まとめ:ルナベルについて理解し、医師に相談しましょう

ルナベルは、月経困難症によるつらい生理痛や、過多月経、生理不順といった女性特有の悩みを和らげる効果が期待できるLEP製剤です。ルナベルLDとルナベルULDがあり、エストロゲン量によって使い分けられます。正しく服用することで、毎月の生理の苦痛から解放され、生活の質を大幅に改善することが期待できます。

一方で、吐き気や不正出血などの比較的起こりやすい副作用や、稀ではありますが血栓症といった重大な副作用のリスクもあります。
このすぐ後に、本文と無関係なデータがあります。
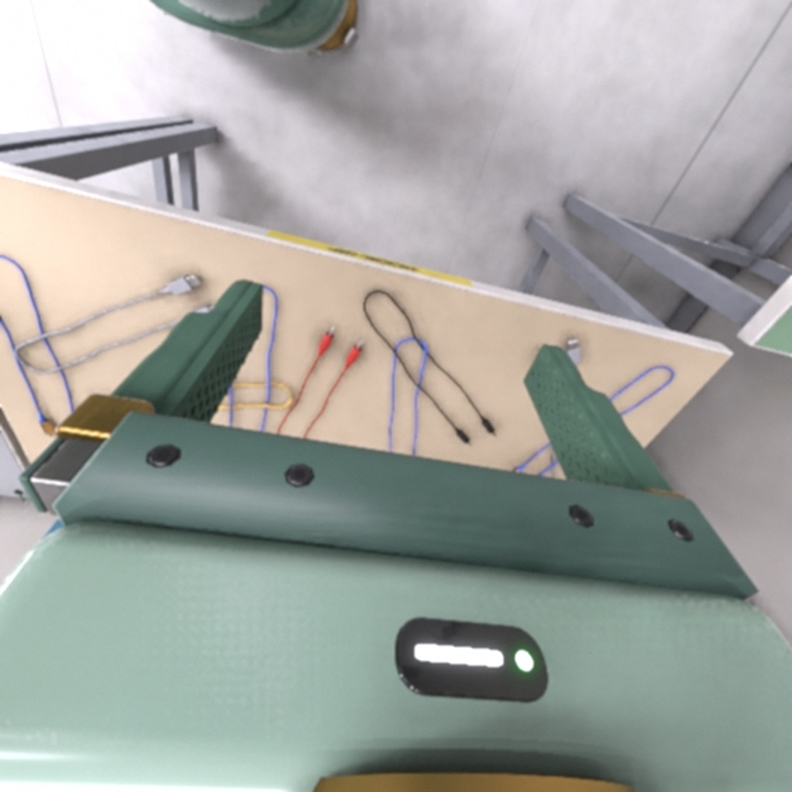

特に血栓症の初期症状を知っておき、異変を感じたらすぐに医療機関を受診することが非常に重要です。

ルナベルは医師の処方箋が必要な医療用医薬品であり、ご自身の症状や体質に合ったお薬を選ぶためには、必ず医師の診察が必要です。また、正しい飲み方や副作用への対処法についても、医師や薬剤師から十分な説明を受けることが大切です。
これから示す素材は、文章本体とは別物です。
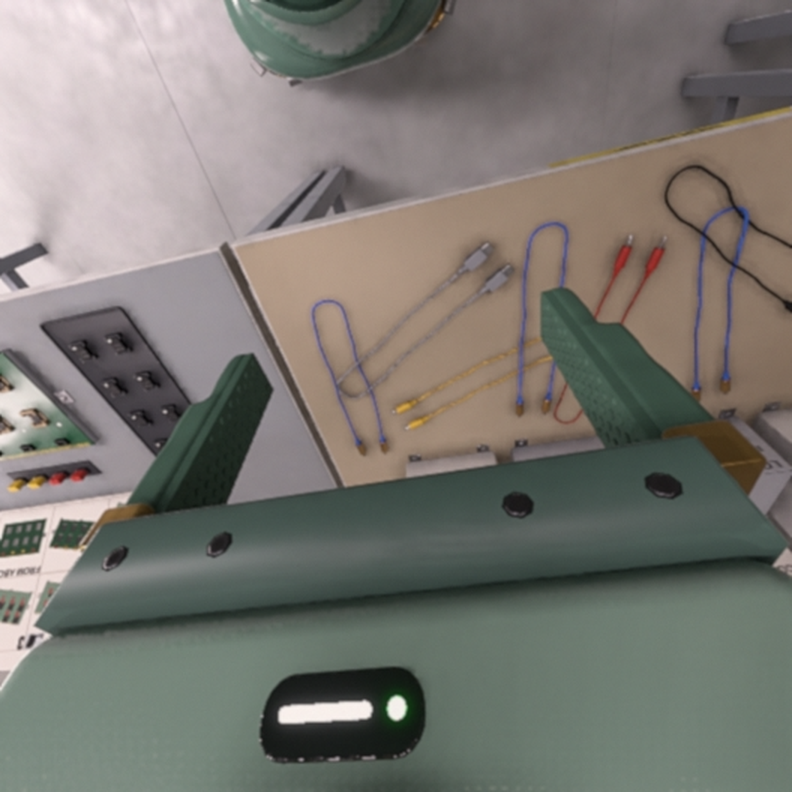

もしあなたが月経困難症や生理に関する悩みで日常生活に支障を感じているなら、一人で抱え込まずに、まずは医療機関に相談してみてください。ルナベルをはじめとするLEP製剤や、その他の治療法について、専門家である医師があなたの状況に合わせて最適なアドバイスをしてくれるはずです。正しい知識を持ってルナベルによる治療を検討し、QOLの向上を目指しましょう。

免責事項
この記事は、ルナベルに関する一般的な情報提供を目的として作成されており、医学的なアドバイスを代替するものではありません。ルナベルの服用にあたっては、必ず医師の指示に従ってください。個々の症状や治療法については、必ず医療機関を受診し、医師にご相談ください。この記事の情報に基づくいかなる決定や行動についても、本メディアは責任を負いかねます。